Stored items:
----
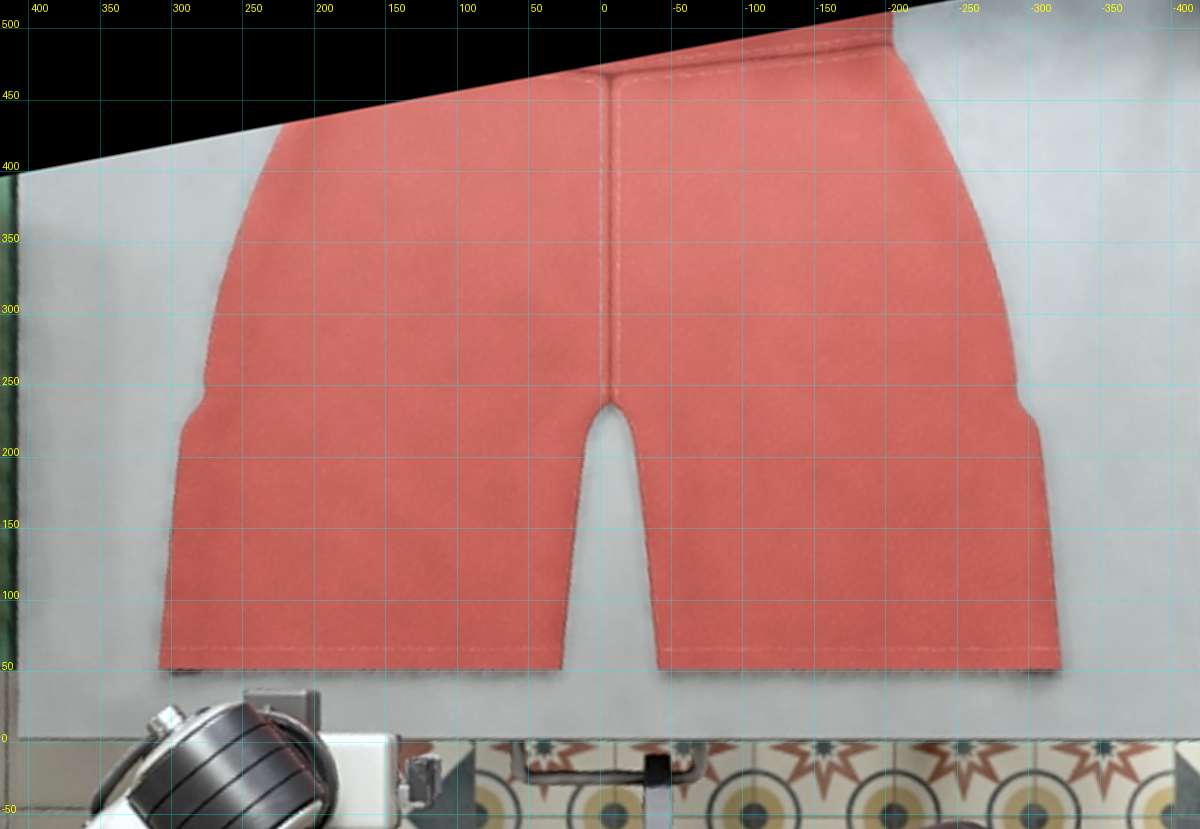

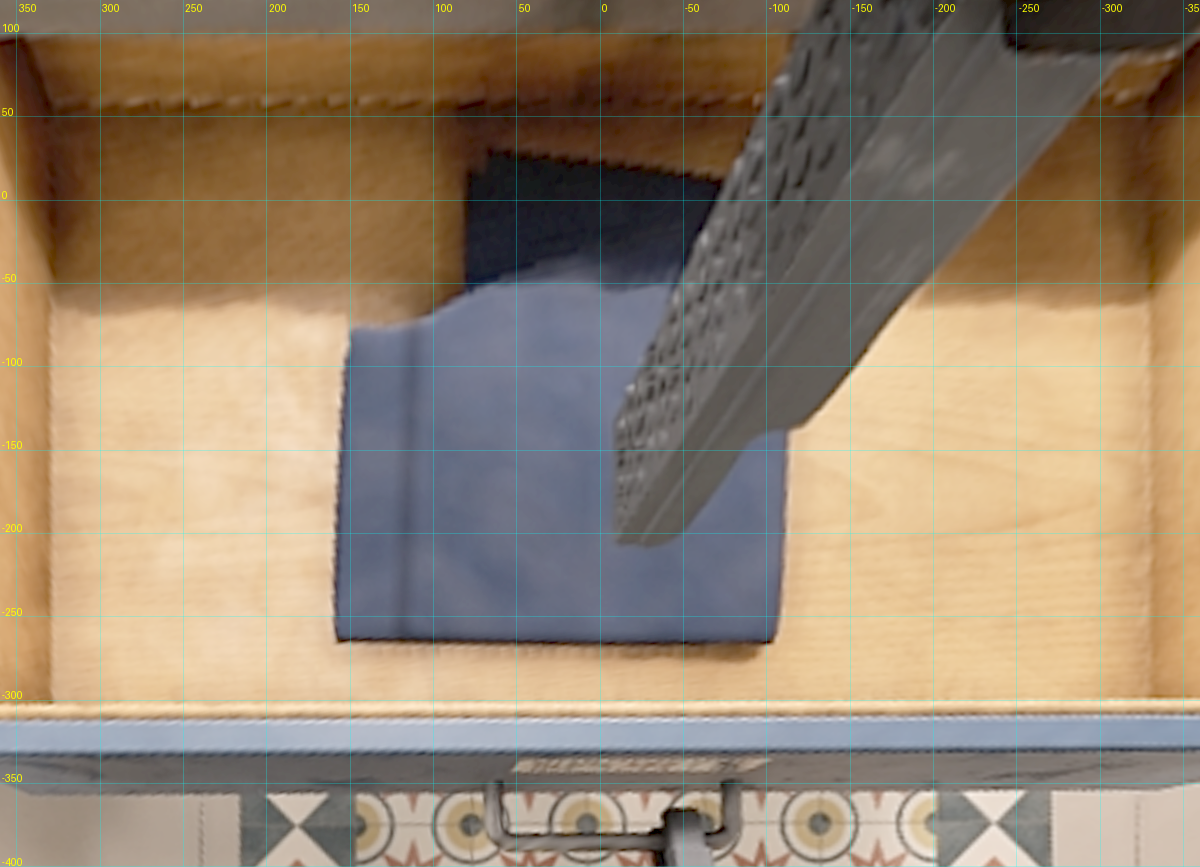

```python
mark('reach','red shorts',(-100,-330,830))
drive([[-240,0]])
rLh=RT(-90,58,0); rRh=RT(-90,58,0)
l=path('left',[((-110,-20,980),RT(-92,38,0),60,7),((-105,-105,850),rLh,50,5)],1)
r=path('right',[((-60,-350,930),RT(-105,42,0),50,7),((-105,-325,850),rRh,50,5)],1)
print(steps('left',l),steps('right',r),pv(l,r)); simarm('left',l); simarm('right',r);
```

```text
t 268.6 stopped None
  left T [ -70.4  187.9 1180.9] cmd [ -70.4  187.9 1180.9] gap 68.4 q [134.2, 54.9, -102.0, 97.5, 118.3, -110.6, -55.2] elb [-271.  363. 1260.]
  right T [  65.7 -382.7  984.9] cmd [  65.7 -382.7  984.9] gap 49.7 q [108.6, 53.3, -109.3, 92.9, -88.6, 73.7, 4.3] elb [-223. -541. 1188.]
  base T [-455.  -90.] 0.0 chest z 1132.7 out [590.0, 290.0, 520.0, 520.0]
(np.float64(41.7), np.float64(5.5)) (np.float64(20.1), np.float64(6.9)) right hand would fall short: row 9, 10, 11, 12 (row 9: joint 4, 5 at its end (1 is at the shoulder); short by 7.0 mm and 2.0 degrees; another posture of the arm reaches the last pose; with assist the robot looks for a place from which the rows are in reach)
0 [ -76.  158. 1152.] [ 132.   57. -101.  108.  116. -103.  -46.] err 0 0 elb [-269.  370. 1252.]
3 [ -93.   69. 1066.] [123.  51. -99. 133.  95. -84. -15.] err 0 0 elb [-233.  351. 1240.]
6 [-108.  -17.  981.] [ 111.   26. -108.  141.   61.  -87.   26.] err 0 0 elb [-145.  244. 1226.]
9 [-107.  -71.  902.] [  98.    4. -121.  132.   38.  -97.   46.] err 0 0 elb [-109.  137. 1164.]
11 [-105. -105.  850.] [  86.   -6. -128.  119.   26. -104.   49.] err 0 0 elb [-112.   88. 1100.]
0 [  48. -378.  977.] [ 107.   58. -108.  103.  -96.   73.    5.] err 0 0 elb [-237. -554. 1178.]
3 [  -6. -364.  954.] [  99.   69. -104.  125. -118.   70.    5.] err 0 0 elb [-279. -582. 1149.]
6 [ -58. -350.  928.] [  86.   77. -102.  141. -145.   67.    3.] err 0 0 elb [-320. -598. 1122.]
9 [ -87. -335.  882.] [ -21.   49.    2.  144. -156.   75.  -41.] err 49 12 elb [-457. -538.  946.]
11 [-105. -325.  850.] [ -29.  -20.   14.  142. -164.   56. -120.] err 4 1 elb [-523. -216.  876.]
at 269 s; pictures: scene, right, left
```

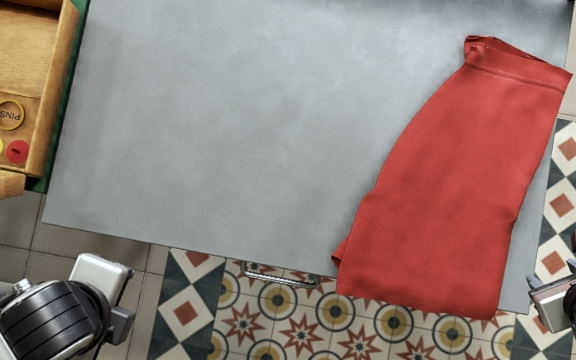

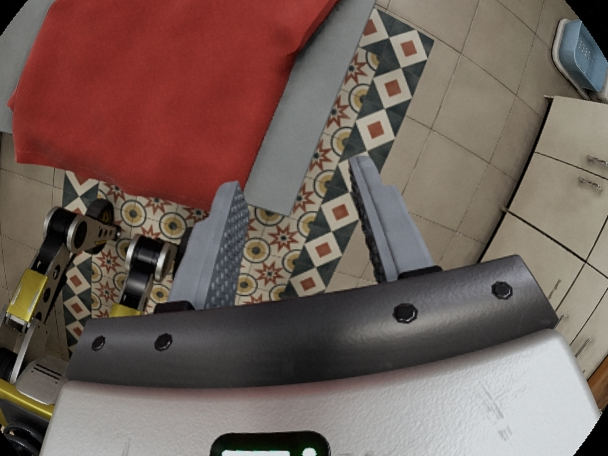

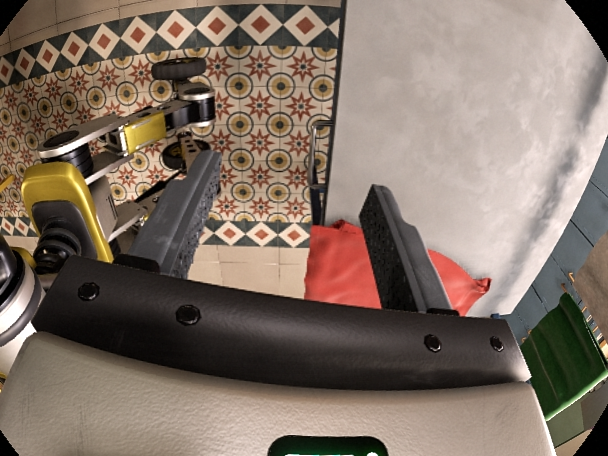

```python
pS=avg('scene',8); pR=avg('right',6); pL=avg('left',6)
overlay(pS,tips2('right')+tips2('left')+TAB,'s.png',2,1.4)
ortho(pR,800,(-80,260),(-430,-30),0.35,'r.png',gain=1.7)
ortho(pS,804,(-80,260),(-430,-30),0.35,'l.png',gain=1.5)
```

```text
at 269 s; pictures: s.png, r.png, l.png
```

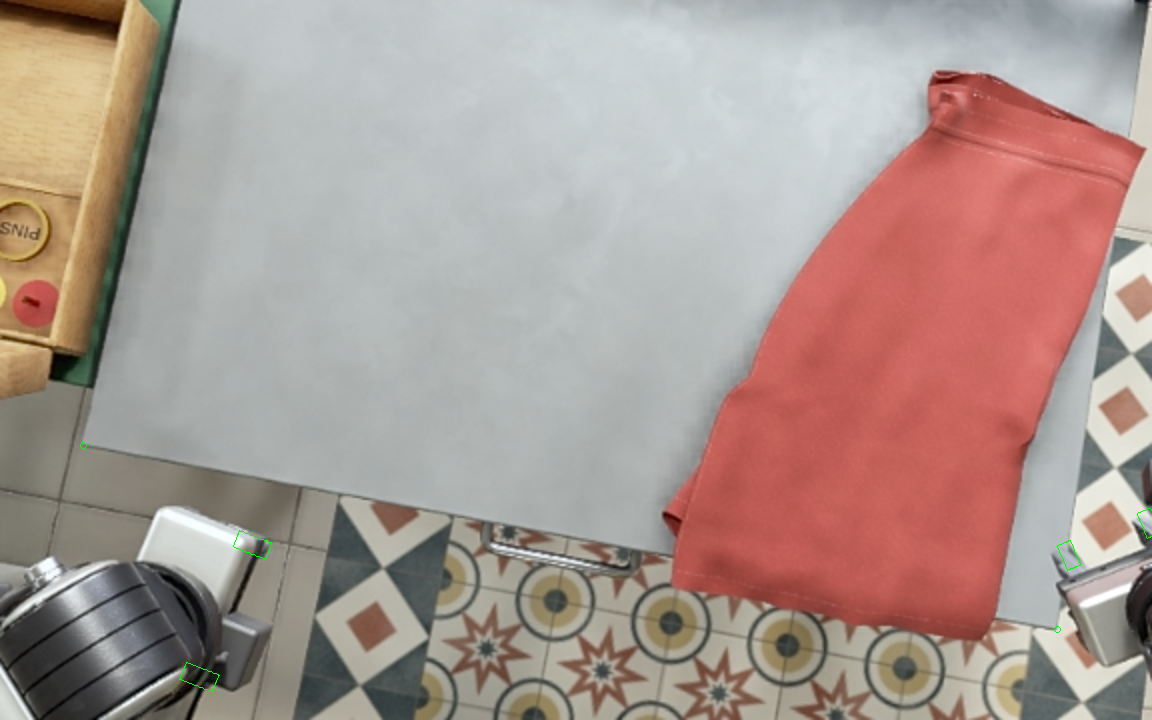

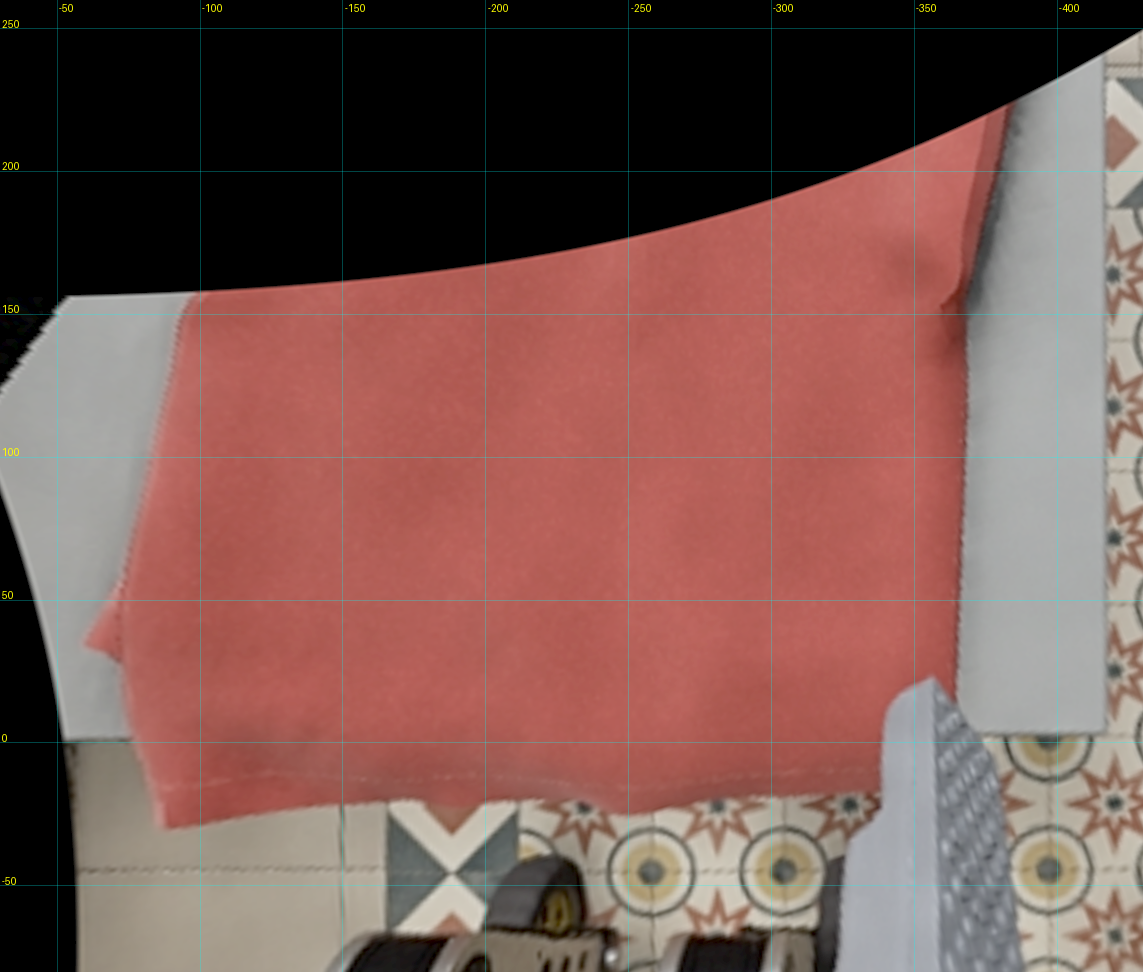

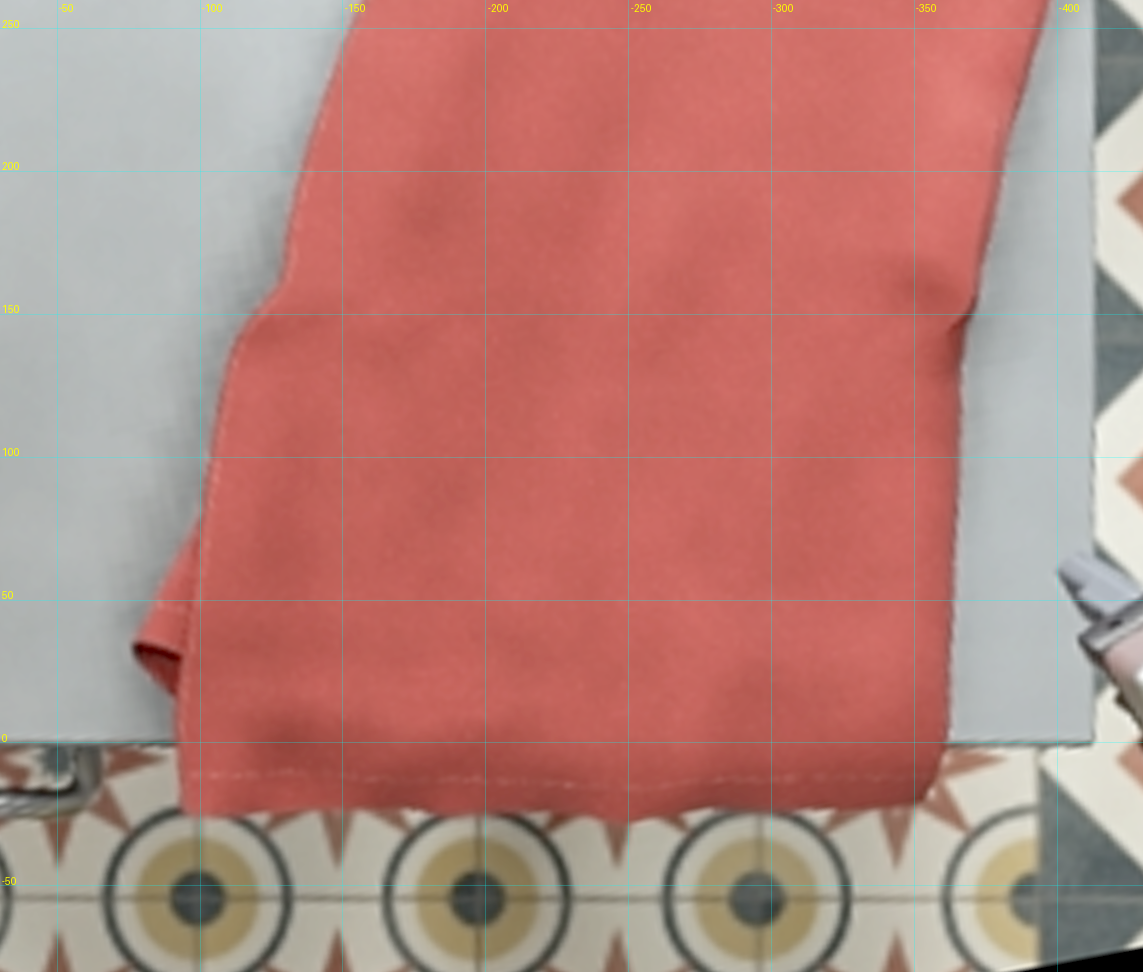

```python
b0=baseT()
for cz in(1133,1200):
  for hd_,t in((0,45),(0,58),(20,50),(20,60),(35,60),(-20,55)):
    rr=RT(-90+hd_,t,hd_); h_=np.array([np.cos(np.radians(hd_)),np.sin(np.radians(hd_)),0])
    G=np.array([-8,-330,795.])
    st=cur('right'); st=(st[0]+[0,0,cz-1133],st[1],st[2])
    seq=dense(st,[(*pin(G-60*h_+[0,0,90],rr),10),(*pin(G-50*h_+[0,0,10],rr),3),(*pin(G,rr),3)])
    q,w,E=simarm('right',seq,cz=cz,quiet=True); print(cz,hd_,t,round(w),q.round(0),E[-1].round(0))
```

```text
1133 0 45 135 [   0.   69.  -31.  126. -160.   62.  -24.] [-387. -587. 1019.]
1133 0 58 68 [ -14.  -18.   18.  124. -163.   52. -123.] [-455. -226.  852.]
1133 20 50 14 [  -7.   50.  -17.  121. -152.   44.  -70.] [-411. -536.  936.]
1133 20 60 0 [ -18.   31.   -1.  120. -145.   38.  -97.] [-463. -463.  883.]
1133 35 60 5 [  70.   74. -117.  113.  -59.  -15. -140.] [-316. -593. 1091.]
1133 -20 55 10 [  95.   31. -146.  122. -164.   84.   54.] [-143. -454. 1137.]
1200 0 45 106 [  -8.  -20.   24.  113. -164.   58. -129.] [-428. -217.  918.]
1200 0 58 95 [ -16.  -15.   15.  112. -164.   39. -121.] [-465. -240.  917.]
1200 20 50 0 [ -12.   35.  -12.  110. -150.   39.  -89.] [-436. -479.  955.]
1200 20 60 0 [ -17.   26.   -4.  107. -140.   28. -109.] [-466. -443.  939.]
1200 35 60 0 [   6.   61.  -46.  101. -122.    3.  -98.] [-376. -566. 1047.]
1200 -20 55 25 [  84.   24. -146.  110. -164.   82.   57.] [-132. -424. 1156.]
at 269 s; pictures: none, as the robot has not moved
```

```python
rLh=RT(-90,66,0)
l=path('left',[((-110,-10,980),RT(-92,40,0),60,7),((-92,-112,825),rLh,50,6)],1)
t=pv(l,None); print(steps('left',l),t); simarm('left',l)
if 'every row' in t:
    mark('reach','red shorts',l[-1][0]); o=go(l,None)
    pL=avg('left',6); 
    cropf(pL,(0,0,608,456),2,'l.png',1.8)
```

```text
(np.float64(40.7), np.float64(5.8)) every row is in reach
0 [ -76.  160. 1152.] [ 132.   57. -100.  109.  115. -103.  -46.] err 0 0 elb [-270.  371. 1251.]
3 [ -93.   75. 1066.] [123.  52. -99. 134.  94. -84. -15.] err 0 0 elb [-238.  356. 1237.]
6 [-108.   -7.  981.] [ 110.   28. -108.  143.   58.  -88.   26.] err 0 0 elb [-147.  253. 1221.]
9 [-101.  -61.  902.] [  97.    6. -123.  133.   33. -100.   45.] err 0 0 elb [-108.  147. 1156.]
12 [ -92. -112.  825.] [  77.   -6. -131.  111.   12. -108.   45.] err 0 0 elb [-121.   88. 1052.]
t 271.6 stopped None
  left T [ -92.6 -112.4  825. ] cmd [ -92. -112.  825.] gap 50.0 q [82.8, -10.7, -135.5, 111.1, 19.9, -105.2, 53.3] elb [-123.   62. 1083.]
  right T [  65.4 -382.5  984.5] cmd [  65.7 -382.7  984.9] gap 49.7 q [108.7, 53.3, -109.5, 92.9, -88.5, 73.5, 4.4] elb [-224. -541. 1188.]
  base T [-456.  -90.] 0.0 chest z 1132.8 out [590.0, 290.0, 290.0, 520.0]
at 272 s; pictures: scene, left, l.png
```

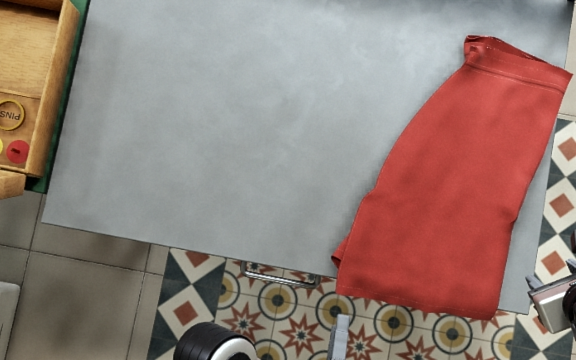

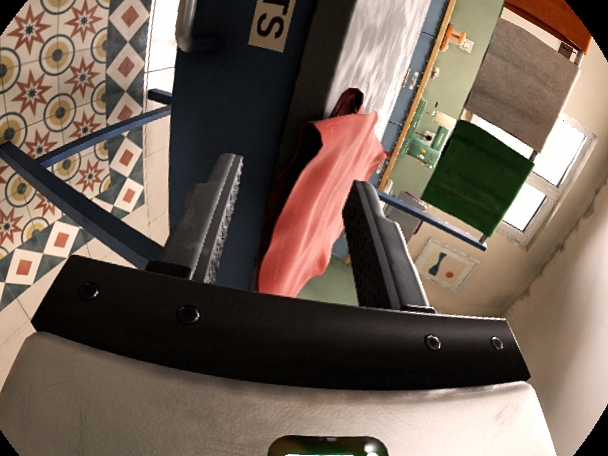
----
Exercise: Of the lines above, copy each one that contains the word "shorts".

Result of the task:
mark('reach','red shorts',(-100,-330,830))
    mark('reach','red shorts',l[-1][0]); o=go(l,None)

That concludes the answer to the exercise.